Salt Lake City, Utah
June 23, 2018
June 23, 2018
July 27, 2018
Computers in Education
With the adoption of pedagogical practices such as Authentic Science and Inquiry-based projects within collegiate level classrooms, researchers focused on delivering advanced concepts investigated the level of student success in conducting authentic science during a six-week long inquiry project. Two main questions are explored: 1) do students working on self-guided, problem-based projects, engage in active inquiry? and 2) is there alignment between exemplar active inquiry projects and other assessments? This pilot research study focuses on twelve self-selected projects from a group of 33 engineering students all taking an introductory computer security course. Based on the existing body of literature surrounding Authentic Science and Authentic Inquiry the researchers performed a mixed methods study which, while focused predominately on the artifacts generated by the students also includes quantitative assessment of the artifacts themselves. Each of the five student-generated artifacts (proposal, mid-term report, final report, poster, and presentation), were analyzed for their alignment with the ten common traits of Authentic Science and Inquiry. In the preliminary analysis an unweighted percent-alignment metric was used and compared to the overall instructor-derived assessment score and an independent peer-survey. The overall results, in-line with a body of K12 research, projects with more authentic inquiry traits tend to be of a higher quality and thus higher instructor-based assessment scores.
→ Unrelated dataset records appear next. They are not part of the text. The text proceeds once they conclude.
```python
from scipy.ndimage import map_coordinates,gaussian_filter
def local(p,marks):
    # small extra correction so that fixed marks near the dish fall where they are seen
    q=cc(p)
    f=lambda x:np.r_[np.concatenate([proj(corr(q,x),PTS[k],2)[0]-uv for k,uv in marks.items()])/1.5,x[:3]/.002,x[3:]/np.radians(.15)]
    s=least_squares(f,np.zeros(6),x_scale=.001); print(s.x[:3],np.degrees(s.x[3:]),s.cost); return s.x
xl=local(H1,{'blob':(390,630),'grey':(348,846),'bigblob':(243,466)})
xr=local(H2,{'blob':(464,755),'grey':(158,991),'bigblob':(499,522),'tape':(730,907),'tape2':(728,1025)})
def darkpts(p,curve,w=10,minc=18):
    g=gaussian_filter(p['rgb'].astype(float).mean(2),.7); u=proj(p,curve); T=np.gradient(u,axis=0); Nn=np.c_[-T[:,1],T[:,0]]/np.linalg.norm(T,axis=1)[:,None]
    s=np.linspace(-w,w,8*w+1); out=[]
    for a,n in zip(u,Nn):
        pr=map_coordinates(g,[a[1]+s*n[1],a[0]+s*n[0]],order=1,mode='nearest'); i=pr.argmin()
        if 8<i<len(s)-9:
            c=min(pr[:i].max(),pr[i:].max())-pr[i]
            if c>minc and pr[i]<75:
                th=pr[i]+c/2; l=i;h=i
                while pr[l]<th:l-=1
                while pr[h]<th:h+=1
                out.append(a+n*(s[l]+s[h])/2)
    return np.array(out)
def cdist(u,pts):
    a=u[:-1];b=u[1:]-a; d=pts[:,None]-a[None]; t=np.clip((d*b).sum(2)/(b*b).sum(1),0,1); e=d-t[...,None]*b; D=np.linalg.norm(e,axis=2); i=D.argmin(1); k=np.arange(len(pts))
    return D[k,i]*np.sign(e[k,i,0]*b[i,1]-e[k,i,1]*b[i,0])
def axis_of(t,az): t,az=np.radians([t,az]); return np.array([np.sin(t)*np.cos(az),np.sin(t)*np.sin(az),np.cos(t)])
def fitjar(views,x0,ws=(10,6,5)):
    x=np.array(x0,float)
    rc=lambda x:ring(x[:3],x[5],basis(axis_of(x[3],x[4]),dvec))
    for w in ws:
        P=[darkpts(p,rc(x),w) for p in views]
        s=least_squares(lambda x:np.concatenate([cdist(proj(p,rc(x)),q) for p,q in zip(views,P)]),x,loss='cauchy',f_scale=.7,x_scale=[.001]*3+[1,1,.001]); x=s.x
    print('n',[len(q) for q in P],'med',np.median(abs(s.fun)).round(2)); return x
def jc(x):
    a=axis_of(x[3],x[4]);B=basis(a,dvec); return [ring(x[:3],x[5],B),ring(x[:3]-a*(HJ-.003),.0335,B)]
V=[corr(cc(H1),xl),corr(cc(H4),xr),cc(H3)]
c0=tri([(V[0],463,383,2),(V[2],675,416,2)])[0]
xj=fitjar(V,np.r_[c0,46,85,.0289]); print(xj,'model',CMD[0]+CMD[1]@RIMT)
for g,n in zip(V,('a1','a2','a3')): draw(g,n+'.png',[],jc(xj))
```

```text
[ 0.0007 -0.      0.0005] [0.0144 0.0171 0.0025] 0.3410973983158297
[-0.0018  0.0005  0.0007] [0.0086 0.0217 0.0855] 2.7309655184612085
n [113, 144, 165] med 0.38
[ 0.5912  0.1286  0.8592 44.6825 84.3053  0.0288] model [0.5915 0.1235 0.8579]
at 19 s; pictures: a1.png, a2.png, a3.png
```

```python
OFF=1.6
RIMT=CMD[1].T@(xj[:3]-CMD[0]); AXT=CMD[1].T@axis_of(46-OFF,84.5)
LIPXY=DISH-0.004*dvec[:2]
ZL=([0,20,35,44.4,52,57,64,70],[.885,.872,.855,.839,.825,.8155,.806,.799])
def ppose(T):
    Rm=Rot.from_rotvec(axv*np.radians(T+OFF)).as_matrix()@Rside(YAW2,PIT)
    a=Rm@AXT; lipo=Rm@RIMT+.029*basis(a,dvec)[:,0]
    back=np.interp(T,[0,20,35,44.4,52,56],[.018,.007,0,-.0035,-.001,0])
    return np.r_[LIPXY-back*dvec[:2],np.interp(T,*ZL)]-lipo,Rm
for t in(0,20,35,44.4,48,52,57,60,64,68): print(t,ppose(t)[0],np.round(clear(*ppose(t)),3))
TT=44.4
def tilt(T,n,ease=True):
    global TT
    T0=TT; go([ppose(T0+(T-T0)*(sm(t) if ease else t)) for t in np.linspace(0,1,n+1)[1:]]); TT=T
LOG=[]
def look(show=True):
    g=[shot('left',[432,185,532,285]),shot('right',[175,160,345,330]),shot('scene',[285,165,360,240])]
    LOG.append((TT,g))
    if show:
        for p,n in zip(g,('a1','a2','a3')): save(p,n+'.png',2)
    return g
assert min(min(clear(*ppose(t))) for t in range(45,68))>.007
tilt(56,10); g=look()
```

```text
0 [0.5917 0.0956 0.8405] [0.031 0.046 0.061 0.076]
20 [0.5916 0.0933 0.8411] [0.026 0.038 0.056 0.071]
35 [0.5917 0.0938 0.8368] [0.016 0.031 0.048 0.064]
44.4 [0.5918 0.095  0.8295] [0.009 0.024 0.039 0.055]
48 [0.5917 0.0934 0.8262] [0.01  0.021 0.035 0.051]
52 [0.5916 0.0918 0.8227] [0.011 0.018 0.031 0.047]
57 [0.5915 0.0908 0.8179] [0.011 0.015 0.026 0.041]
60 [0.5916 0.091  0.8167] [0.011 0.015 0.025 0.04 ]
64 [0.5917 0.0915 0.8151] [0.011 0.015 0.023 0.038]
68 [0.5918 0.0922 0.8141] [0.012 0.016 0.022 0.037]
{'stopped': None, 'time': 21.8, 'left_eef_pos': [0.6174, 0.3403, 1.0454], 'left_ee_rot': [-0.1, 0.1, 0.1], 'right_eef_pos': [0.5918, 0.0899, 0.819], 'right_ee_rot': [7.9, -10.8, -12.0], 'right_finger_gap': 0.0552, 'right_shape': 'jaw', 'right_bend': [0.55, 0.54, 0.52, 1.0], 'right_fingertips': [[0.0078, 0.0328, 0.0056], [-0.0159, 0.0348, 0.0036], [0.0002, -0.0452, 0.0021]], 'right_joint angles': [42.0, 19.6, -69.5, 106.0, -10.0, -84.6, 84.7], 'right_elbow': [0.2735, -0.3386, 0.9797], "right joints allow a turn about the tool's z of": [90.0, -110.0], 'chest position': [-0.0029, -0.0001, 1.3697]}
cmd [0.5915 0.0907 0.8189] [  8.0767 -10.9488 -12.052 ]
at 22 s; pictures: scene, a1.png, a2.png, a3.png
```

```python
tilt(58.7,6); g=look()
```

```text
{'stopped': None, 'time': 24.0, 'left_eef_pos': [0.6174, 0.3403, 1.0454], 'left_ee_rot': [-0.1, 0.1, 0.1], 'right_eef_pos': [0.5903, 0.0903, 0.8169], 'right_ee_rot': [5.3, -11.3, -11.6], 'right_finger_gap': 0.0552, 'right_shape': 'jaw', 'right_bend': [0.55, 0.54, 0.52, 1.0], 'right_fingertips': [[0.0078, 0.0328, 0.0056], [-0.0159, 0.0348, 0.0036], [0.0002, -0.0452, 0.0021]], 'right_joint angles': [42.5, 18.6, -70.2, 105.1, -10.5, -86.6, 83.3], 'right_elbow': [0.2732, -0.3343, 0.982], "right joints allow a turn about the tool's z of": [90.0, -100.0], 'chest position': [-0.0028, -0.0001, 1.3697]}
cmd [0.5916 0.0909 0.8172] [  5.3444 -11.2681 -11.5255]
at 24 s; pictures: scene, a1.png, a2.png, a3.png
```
When it comes to peer-assessment scores, only half of the authentic inquiry traits are found to have significant impact outcomes – these tend to relate to humanistic properties and soft-skills – e.g. real-world impact, communication, collaboration, and enabling access to a broader community. Results seen in this work continue to motivate the re-use and adoption of pedagogical practices at the collegiate STEM level that have already been vetted by other educational communities, especially those found within the K-12 STEM educational research community.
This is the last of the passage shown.